O Porto de Chancay, no Peru, é um dos exemplos mais relevantes dessa transformação. Sua operação tende a reduzir custos logísticos, encurtar rotas marítimas e ampliar a competitividade de produtos sul-americanos destinados ao mercado asiático. Entretanto, a verdadeira reportagem começa depois da inauguração. Quais regiões serão beneficiadas? Como cadeias produtivas serão reorganizadas? Quais oportunidades surgirão para empresas brasileiras? Que desafios permanecem?

A mesma abordagem pode ser aplicada aos investimentos realizados no Brasil. A implantação da fábrica da BYD em Camaçari representa muito mais do que a chegada de uma montadora de veículos elétricos. Envolve formação de mão de obra, transferência de conhecimento, criação de fornecedores nacionais e novas perspectivas para a indústria brasileira. Projetos como a Ponte Salvador–Itaparica, assim como iniciativas ferroviárias, rodoviárias e energéticas associadas à cooperação sino-brasileira, também precisam ser observados para além das cifras anunciadas. São obras que modificam o cotidiano de cidades, influenciam decisões empresariais e alteram a dinâmica regional.

Há ainda uma terceira dimensão frequentemente negligenciada: a produção de conhecimento.

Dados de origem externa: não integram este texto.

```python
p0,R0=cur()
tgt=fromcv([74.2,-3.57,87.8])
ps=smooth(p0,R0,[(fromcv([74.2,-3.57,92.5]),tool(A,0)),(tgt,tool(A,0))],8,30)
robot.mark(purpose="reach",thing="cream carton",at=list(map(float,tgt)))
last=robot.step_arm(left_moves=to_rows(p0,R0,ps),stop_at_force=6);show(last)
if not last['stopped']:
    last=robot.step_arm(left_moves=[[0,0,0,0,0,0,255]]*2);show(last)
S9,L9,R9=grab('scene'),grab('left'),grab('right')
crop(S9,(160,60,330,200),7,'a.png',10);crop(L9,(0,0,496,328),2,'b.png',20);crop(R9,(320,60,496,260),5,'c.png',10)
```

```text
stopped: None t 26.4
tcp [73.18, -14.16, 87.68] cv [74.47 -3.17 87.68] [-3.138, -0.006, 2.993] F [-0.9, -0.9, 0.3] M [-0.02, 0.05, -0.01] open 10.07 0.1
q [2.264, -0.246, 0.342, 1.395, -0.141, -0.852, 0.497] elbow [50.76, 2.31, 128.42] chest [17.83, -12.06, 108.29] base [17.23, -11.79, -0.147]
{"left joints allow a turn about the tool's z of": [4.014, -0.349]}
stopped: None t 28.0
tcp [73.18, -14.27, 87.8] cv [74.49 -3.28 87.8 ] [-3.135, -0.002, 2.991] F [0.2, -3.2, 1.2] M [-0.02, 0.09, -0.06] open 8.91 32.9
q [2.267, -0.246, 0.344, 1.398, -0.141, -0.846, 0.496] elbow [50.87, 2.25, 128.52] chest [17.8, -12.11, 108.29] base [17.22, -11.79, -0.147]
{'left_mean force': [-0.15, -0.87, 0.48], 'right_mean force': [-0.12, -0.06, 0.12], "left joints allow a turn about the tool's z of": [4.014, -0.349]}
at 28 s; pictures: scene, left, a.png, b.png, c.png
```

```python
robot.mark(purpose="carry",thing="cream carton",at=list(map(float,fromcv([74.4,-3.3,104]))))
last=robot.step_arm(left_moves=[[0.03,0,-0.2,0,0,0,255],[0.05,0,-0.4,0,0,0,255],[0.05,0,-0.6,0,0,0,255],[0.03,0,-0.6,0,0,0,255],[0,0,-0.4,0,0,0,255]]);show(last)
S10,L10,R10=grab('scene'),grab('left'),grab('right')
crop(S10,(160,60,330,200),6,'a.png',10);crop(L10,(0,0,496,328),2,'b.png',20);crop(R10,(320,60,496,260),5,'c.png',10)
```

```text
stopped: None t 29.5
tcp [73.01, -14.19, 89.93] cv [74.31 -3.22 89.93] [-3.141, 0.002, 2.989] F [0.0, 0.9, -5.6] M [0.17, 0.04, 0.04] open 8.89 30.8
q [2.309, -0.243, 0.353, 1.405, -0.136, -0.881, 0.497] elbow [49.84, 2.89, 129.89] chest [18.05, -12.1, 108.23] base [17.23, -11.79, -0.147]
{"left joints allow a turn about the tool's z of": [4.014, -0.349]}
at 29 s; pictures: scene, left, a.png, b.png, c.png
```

O diálogo entre Brasil e China não depende apenas de governos ou grandes corporações. Pesquisadores, professores, especialistas em agricultura, infraestrutura, meio ambiente, logística e desenvolvimento regional produzem análises de enorme qualidade que muitas vezes permanecem restritas ao ambiente acadêmico. Incorporar essas contribuições ao debate público amplia a qualidade da cobertura jornalística e aproxima o leitor das questões que realmente moldam a parceria bilateral.

As relações entre Brasil e China entraram em uma fase de maturidade. O desafio já não consiste apenas em acompanhar recordes comerciais, mas em explicar o significado desses números para quem vive dos dois lados do oceano. O agricultor que cultiva soja no Centro-Oeste, o minerador em Minas Gerais, o pesquisador que desenvolve novas variedades agrícolas, o engenheiro envolvido em projetos logísticos e o empresário que investe em inovação participam da mesma história, embora raramente apareçam juntos na mesma reportagem.

O melhor jornalismo é aquele que consegue revelar essas conexões. Ele transforma estatísticas em pessoas, investimentos em experiências concretas e acordos internacionais em histórias compreensíveis para qualquer leitor. Ao fazer isso, contribui para que brasileiros conheçam melhor a China e para que chineses conheçam melhor o Brasil.

Os navios continuarão cruzando os oceanos carregados de mercadorias. Mas será a circulação de conhecimento, confiança e reconhecimento mútuo que determinará a profundidade dessa parceria nas próximas décadas. Produtos constroem mercados. Histórias constroem relações duradouras. É justamente nesse espaço que o jornalismo pode oferecer sua contribuição mais valiosa.